Deriving the formula for the height of a trapezoid The bases of a trapezoid have lengths $a$ and $b$, and its legs have lengths $c$ and $d$. A formula for the height is
\begin{equation*}
h = \frac{
\sqrt{(-a + b + c + d)(a - b + c + d)(a - b - c + d)(a - b + c - d)}
}
{2\vert a - b \vert} .
\end{equation*}
The formula is reminiscent of Heron's Formula.  I would like to see a derivation of it.
 A: Here is a link http://villemin.gerard.free.fr/Wwwgvmm/Geometri/Trapeze.htm to a (french language) website mentioning this formula (go almost to the last page) under the form:
$$h=\dfrac{\sqrt{((b+d)^2-(a-c)^2)((a-c)^2-(b-d)^2)}}{2(a-c)}$$
Edit Translation of a small part of the site of Gérard Villemin:
Isosceles trapezoid
Characterization or necessary and sufficient conditions for a trapezoid to be isosceles


*

*Two angles adjacent to the same base are equal.

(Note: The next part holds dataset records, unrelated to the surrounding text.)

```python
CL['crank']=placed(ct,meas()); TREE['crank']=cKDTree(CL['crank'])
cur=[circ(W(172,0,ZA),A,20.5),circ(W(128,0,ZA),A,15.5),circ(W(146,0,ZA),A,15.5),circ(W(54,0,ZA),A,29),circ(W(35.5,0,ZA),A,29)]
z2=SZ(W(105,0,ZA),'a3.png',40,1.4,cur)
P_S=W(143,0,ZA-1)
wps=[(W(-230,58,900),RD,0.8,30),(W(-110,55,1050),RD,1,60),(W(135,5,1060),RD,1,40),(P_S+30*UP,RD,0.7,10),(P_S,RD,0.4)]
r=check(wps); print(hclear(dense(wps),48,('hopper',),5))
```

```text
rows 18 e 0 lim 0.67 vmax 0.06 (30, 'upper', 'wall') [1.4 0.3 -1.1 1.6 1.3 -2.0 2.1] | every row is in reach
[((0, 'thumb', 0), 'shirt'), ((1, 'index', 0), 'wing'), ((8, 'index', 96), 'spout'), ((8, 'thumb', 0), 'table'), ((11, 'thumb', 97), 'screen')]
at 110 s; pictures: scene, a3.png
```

*Non parallel sides have the same length.

*The measures of the two diagonals are the same.

*The two bases have a common perpendicular bissector, which is besides an axis of symmetry of the trapezoid.

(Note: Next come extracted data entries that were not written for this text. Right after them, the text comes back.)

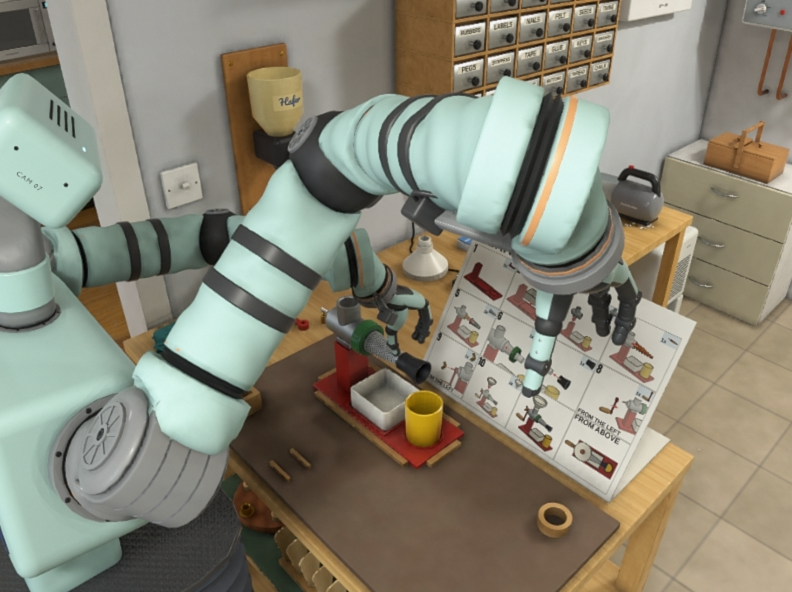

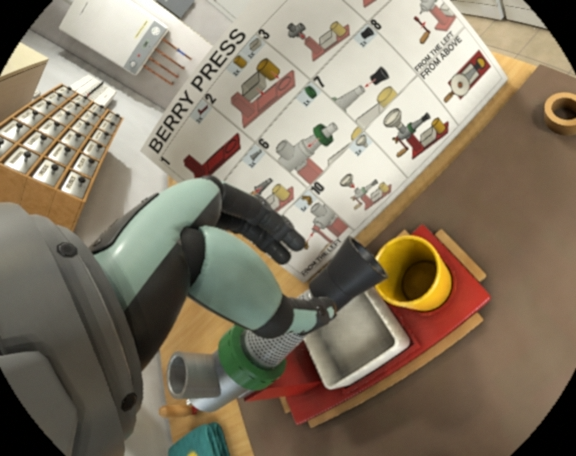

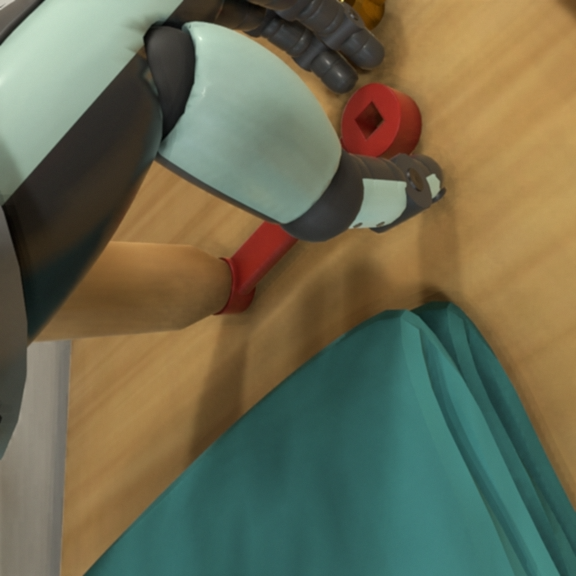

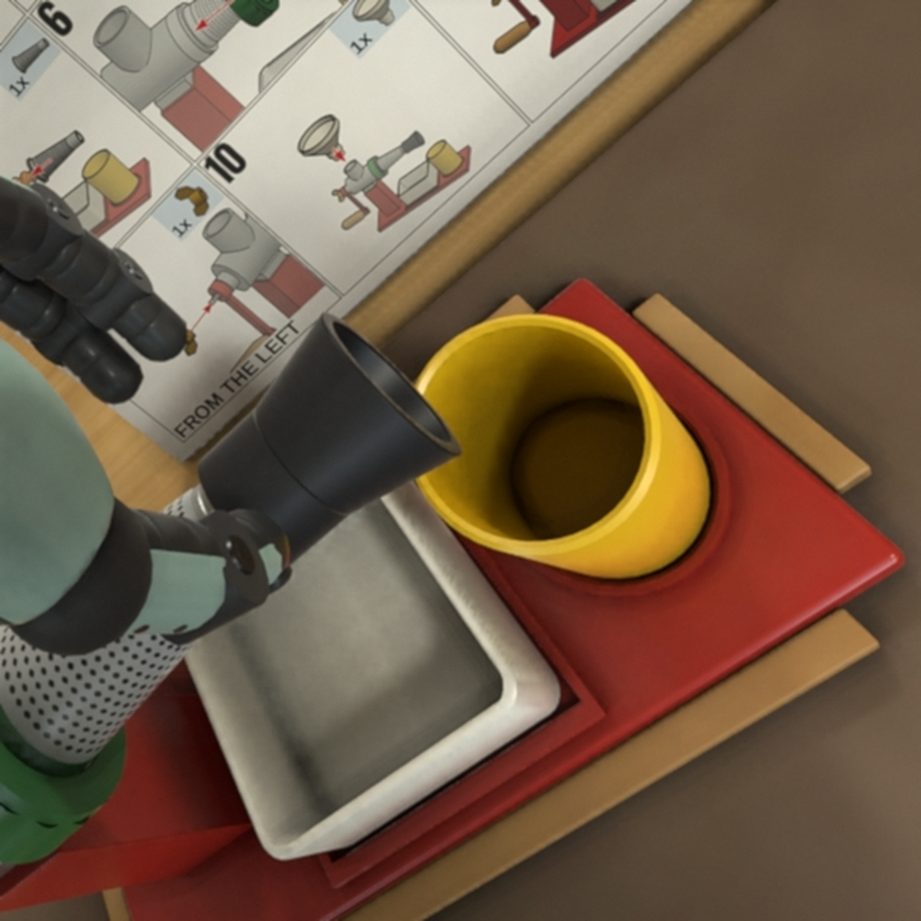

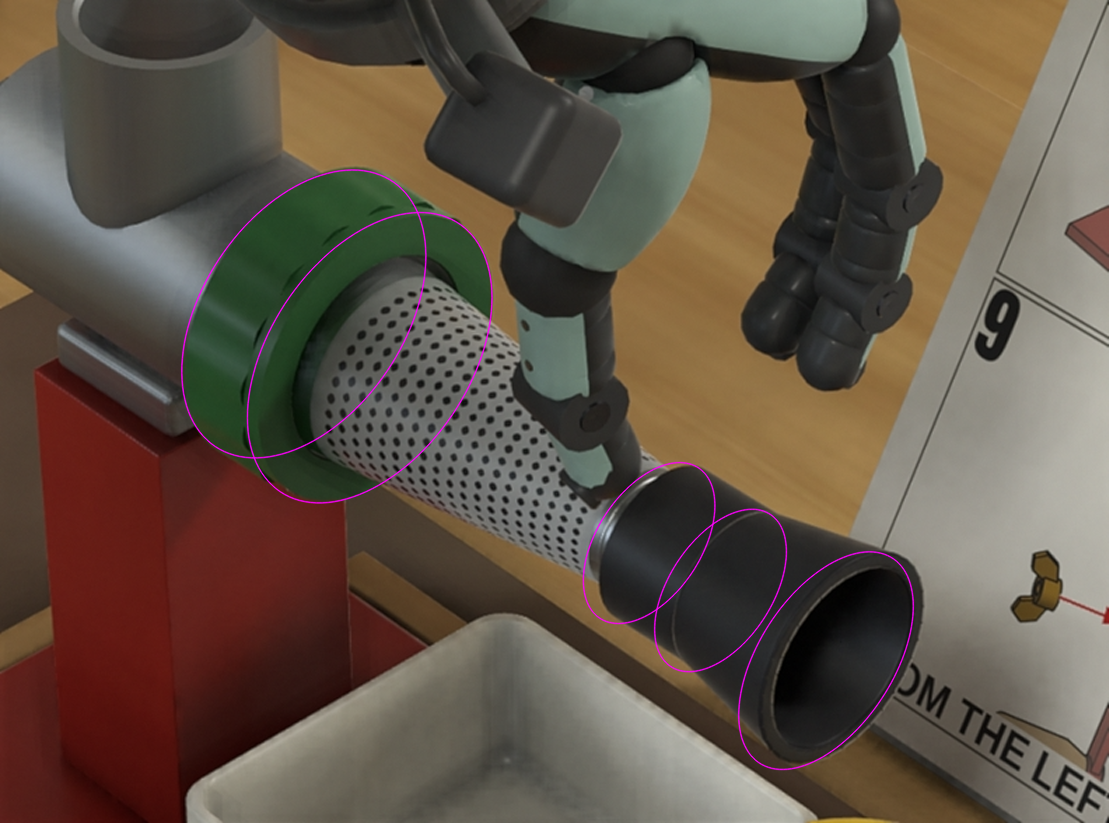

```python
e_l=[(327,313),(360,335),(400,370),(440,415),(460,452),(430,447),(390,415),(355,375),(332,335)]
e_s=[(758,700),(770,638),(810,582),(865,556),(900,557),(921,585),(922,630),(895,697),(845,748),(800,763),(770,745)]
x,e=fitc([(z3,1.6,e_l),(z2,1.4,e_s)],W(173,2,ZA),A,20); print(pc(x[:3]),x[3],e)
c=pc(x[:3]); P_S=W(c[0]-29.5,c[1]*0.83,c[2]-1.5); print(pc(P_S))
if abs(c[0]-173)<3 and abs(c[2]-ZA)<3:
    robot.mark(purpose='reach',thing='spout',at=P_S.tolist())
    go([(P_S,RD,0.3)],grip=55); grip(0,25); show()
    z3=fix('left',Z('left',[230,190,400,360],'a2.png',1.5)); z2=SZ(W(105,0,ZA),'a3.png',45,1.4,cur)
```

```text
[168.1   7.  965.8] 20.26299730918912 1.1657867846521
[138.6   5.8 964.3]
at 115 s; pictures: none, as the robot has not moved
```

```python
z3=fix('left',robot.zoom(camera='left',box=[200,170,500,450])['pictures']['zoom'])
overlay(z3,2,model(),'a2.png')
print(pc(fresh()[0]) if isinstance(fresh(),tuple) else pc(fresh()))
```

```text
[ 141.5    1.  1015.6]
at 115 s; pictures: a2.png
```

*If the trapezoid is isosceles, the sum of opposite angles is $\pi$. 
Alignment: theorem of trapezoid
Trapezoid  : ABCD
Sides intersect in point : m
Diagonals intersect in : s
Bases midpoints : n and t.
Theorem : The four points m, n, s, and t associated with the trapezoid are aligned.
Avec les diagonales -> with the diagonals
Due to the fact that sides AB and CD are parallel, triangles APB et CPD are similar and diagonals intersect themselves in the same proportions p/p'=q/q'.
Relationship between P and Q diagonals and sides
A convex quadrilateral is a trapezoid if and only if the product of the areas of triangles "created" by one diagonal is equal to the product "created" by the other one: $(V+U)...$. Developing...But V=T, validation the affirmation.
Yes, the third column gives examples.
A: Your formula "is reminiscent of Heron's Formula" because it is based on Heron's Formula.
One formula for the area of a triangle is
$$A=\frac 12bh$$
and Heron's formula gives
$$A=\sqrt{s(s-a)(s-b)(s-c)}$$
where $s$ is the semiperimeter given by
$$s=\frac{a+b+c}2$$
Here is a diagram for the derivation for the height of your trapezoid, assuming that $a>b$ (i.e. $a$ is the larger base and $b$ is the smaller one).

Note that I constructed a line segment (in green) parallel to side $c$ through the end of side $b$ that is not on side $c$. This line segment also has length $c$, of course, and it makes a triangle with sides $a-b,\ c,\ d$ that has the same height $h$ (dotted) as the trapezoid.
Using those sides of the triangle rather than $a,\ b,\ c$ gives us the equations
$$A=\frac 12(a-b)h$$
and
$$A=\sqrt{s(s-[a-b])(s-c)(s-d)}$$
where
$$s=\frac{(a-b)+c+d}{2}$$
Solving for $h$ in $A=\frac 12(a-b)h$, substitutions, and simplifications give us
$$\begin{align}
h &= \frac{2}{a-b}A \\[2ex]
  &= \frac{2}{a-b}\sqrt{s(s-[a-b])(s-c)(s-c)} \\[2ex]
  &= \frac{2}{a-b}\sqrt{\frac{(a-b)+c+d}{2}\left(\frac{(a-b)+c+d}{2}-[a-b]\right)\left(\frac{(a-b)+c+d}{2}-c\right)\left(\frac{(a-b)+c+d}{2}-d\right)} \\[2ex]
  &= \frac{2}{a-b}\sqrt{\frac{a-b+c+d}{2}\left(\frac{-a+b+c+d}{2}\right)\left(\frac{a-b-c+d}{2}\right)\left(\frac{a-b+c-d}{2}\right)} \\[2ex]
  &= \frac{1}{2(a-b)}\sqrt{(a-b+c+d)(-a+b+c+d)(a-b-c+d)(a-b+c-d)} \\[2ex]
  &= \frac{\sqrt{(-a+b+c+d)(a-b+c+d)(a-b-c+d)(a-b+c-d)}}{2|a-b|} \\[2ex]
\end{align}$$
which is your formula.
It is easily seen that if we assume $a<b$ we end up with the same result, thanks to the absolute value in the denominator. If $a=b$ this formula fails, but we then get a parallelogram whose height is not uniquely determined, so no formula is possible for $a=b$.
I tested this formula in Geogebra, and it checks.